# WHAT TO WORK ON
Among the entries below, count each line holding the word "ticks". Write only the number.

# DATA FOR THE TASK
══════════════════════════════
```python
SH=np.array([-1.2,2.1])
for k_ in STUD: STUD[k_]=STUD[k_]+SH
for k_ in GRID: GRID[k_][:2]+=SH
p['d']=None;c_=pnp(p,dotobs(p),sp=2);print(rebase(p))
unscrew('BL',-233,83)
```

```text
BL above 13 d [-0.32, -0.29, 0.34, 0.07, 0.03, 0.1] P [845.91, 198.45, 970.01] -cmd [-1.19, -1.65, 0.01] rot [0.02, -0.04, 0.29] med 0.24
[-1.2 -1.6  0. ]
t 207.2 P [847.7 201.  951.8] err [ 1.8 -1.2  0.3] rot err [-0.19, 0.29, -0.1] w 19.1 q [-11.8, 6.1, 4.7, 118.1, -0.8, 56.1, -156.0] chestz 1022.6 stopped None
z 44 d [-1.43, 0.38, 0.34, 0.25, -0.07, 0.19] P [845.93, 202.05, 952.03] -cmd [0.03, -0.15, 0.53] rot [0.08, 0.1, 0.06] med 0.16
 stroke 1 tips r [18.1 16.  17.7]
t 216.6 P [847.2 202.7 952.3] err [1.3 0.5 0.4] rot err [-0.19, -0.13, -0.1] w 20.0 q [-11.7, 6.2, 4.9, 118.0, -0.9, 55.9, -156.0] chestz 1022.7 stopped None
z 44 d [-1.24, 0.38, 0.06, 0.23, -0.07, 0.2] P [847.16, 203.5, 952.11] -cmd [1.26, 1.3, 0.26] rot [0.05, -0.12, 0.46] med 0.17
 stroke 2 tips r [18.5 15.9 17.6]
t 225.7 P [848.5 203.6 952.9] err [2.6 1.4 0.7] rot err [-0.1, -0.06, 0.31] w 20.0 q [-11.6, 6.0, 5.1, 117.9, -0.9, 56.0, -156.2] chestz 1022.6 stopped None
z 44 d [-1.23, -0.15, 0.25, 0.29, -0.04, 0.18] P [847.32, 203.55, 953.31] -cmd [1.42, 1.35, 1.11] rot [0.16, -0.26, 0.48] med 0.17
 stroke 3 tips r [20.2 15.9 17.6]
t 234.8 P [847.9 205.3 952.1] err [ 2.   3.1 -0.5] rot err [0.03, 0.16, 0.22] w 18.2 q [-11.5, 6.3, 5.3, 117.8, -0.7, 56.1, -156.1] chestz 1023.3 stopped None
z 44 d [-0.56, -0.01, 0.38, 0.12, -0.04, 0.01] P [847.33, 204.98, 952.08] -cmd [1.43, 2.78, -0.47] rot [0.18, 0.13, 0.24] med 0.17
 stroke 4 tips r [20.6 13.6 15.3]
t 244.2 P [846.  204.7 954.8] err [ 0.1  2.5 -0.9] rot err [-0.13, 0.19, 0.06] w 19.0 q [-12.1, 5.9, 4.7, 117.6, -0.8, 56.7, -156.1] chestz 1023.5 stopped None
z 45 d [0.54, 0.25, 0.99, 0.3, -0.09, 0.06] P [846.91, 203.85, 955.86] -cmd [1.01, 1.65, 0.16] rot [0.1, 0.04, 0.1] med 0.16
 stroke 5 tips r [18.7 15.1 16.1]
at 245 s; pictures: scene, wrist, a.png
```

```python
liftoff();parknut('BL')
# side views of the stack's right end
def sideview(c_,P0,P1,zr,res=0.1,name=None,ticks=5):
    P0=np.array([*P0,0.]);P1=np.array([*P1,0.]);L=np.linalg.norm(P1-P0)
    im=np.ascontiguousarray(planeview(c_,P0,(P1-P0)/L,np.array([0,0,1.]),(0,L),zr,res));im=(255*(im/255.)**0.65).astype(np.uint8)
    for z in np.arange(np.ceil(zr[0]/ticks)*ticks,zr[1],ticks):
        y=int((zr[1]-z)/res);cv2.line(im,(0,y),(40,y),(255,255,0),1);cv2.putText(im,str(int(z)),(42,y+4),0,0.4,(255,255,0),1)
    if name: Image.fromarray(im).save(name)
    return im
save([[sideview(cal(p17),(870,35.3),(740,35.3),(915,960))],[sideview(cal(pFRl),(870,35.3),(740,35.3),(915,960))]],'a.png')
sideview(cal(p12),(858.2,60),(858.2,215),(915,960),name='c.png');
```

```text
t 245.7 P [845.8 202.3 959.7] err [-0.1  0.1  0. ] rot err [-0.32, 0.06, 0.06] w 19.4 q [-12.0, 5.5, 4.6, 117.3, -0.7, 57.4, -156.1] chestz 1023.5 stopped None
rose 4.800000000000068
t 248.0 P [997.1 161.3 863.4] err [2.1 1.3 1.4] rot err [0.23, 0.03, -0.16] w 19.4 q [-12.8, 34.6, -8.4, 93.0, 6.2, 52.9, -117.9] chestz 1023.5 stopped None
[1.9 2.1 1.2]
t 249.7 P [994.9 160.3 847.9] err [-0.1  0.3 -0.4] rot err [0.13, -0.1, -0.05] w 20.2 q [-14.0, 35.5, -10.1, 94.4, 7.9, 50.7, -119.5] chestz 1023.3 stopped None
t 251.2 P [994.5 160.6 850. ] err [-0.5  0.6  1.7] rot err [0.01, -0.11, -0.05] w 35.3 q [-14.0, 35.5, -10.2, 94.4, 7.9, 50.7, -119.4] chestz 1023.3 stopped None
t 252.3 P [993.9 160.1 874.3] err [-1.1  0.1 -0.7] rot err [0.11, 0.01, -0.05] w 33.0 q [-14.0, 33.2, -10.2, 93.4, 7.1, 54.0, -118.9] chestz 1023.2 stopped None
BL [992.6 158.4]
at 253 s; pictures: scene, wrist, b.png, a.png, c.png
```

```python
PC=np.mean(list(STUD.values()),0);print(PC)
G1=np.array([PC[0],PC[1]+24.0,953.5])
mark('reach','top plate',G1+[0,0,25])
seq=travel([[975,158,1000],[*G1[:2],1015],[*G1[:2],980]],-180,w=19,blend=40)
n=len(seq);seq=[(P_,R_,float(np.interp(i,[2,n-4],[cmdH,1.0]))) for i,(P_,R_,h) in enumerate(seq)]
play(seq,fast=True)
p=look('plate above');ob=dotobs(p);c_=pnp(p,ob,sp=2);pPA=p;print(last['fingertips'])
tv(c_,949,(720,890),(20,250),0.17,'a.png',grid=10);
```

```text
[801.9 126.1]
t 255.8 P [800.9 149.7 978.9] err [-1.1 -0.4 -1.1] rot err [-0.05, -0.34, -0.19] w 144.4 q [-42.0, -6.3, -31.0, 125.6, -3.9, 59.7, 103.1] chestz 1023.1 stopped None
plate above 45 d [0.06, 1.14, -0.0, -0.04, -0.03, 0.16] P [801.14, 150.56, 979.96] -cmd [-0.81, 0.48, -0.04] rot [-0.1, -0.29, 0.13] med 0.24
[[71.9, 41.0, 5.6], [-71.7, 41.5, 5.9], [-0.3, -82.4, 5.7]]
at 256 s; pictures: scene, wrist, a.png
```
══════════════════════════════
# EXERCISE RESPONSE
2